A Beginners Guide To ME 21 January 2013

This was originally written back in 2006,but updated with the help of Caroline Higson recently

I have read other peoples comments elsewhere & hope that my thoughts may help some who are new to the condition, having had ME for about 20 years & actually finding I have improved over the years, but am not fully recovered. I hope the information listed may help others along this difficult path.

Firstly try to find a sympathetic GP who has some interest & or insight into ME, I have learnt along with my GP over the years things that can be useful for me, the largest is that she is willing to listen and not write me off, remember you can change GPs if they are not helping, also it is possible to complain about poor service from them.

Accept that your life is going to change, often drastically, but that
ME will not kill you in itself.

Explore if you have other co-existing conditions that are treatable, I discovered as others have, that there are other health issues that could affect how ill we are and the pain and distress we deal with. I have arthritis of the neck & spine as well as RSI in my right hand & arm. Certain exercise & massage help to relieve the pain to do with the arthritis; the RSI I feel is made worse by using the computer so much. So please do think about the time you spend sat at a computer.

The new answer is technology & voice recognition. What a relief it was to find there
were other answers. Therefore this takes away some of the stress & pain that I related
inappropriately to ME, I struggle with remembering the more complex things it can do, but once set up it makes the task of writing so much easier. I use Dragon Naturally Speaking

Try to find some way to develop a more positive attitude, mine was to laugh at myself & the stupid things that I did & do even now, rather than withdraw even more, leading into greater unhappiness. Never forget that you are still a part of society and you still have a whole range of knowledge skill and experience to offer.
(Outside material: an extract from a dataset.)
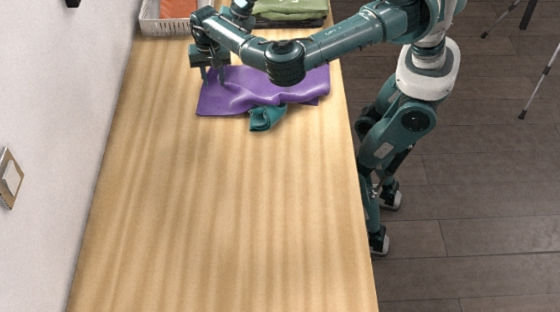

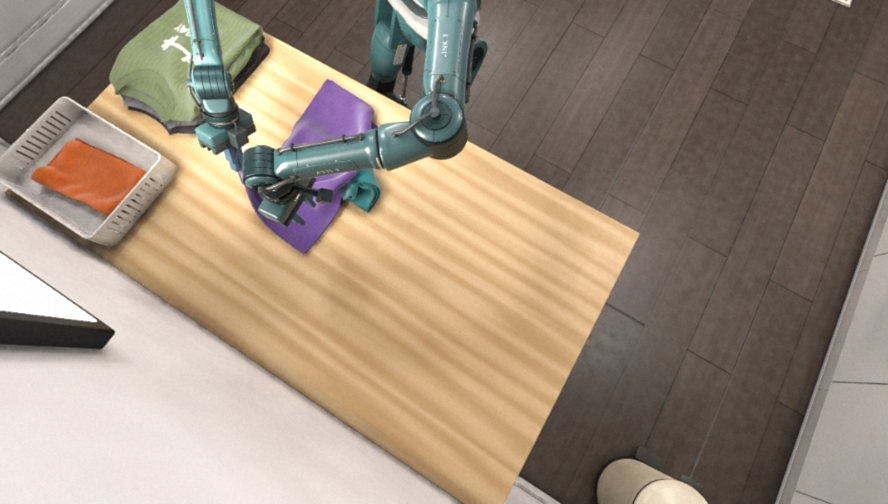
Be open with people about the condition & the effects it has on me, such as the fact that I need frequent breaks to rest & sleep even in my own home when we have visitors & that sometimes I cannot come out to play however much I want to. But also to allow me to decide as and when I want to test or ignore the boundaries.
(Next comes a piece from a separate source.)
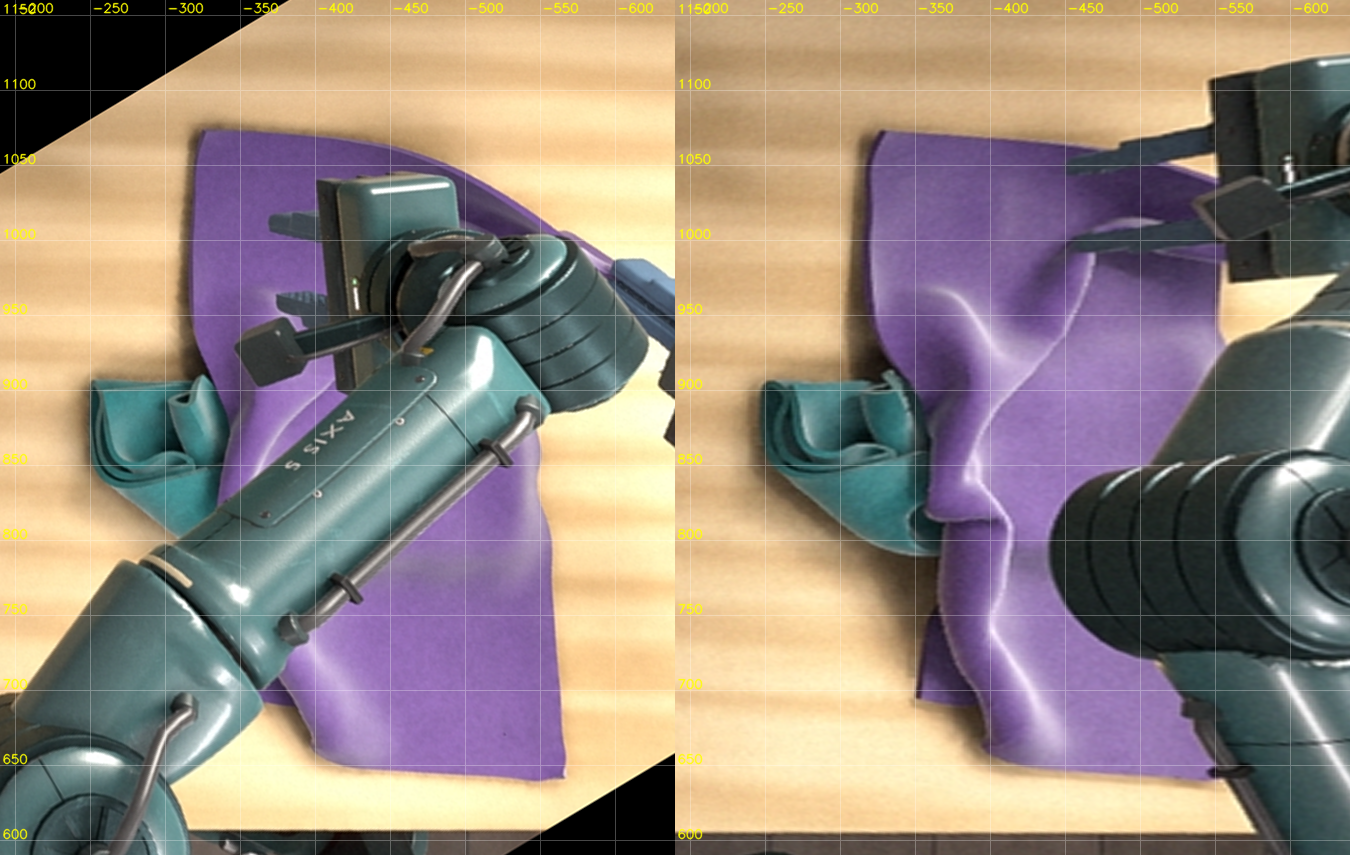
To try to accept I cannot live life in the way I once did, setting myself impossible targets that others would never of expected in the first place of me.

To accept I have a disability, but then to obtain help to cope from all sorts of sources such as

Obtain a Blue Badge

Apply for a concessionary bus pass or taxi vouchers

Explore Shopmobility schemes

If employed apply to Access to Work for assistance as soon as possible, either directly or through your employer, even if self employed help is available

Claim PIP, Attendance Allowance & any other
benefits, but ideally let a professional assist with the filling in
of the form & the gathering of information to support the claim, but look at the Benefits and Work Guides

Ask for a Community Care assessment from social services, because you
are disabled & a Carers assessment for anyone who provides care to
you ( don't tell them initially what help you need that's their job &
you are entitled to the assessment by law).

Ask for an assessment by an occupational therapist or contact
Disabled Living Service in Manchester or the local branch where you live,to see what help is available in practical terms, such as bottle openers, chairs, bath aids ( don't
go out & spend lots of money when you may be entitled to these free
of charge)

Check out with others what sorts of treatments seem to work, beware
of expensive ones that nobody seems to improve from, or nobody else
has heard of. Personally I have been receiving treatment from Dr Raymond Perrin and Gail Sumner for some years and it has worked for me, but thats only my experiance

The biggy is try to PACE yourself & set realistic limits on what you
can do, yes you will have good days & sometimes get away with over
exertion, but if you have a relapse through bloody mindedness how
does that help how you feel ( boy do I know this one)

I found that a support network of people who I could ring & chat to even if I could not get out helped with the isolation, but also who would ring me made me feel valued.

Remember that you are still a person in your own right & not a victim, & are entitled to opinions & views about your life & society as well as the things that are important to you, despite the fact sometimes stringing a couple of sentences together may be difficult to do

I was reminded the other week that most of us did have a career & life before ME and some still do so we still have things to offer to our friends family work & society, although we have to sometimes pick when & where.

Obviously these are only some of my thoughts & may not be appropriate for others or maybe will provoke discussion, but at the same time I hope may ring a bell & help some along the path of coping with ME.

Guess what my back is now aching so will close but be interested in people’s comments.